Sunday 8 March 2009

The films of Alan Moore

Alan Moore has a hate/hate relationship with Hollywood, so much so that he will not take payment from or watch any film based on his work .It doesn’t help that the films in question tend to be total cobblers. What are the chances of Watchmen bucking the trend? Not good by the looks of previous efforts……..


From Hell: Moore’s complex look at the character and psychology of the city of London, as told through the story of Jack the Ripper became, in the words of comedian Stewart Lee “A thing about a man who kills some women”.

The League of Extraordinary Gentlemen: In 1999 Moore and artist Kevin O Neil made a bold attempt to merge all works of fiction into a single cohesive narrative, which actually worked within the context of the strip.

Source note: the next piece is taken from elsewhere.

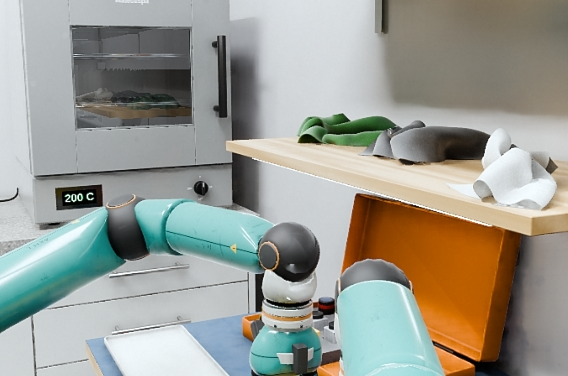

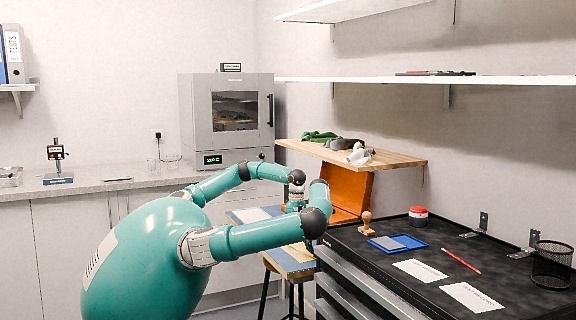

Filmmaker Stephen Norrington added a sexy vampire and Tom Sawyer driving a bat mobile. Nice.

Constantine: The comics’ version of John Constantine (aka Hellblazer) was an embittered, alcoholic, cynical, chain smoking British, Noir style occult detective with no morals and a very dim view of human nature. The film version was Keanu Reeves.

V For Vendetta: The problem: America was always going to have a problem with the “Terrorist super Hero” introduced in Moore’s limited series. The solution: let’s change the main character from a ruthless anarchist to a romantic freedom fighter. Oh, and add an unconvincing love story and bobbins script while were at it.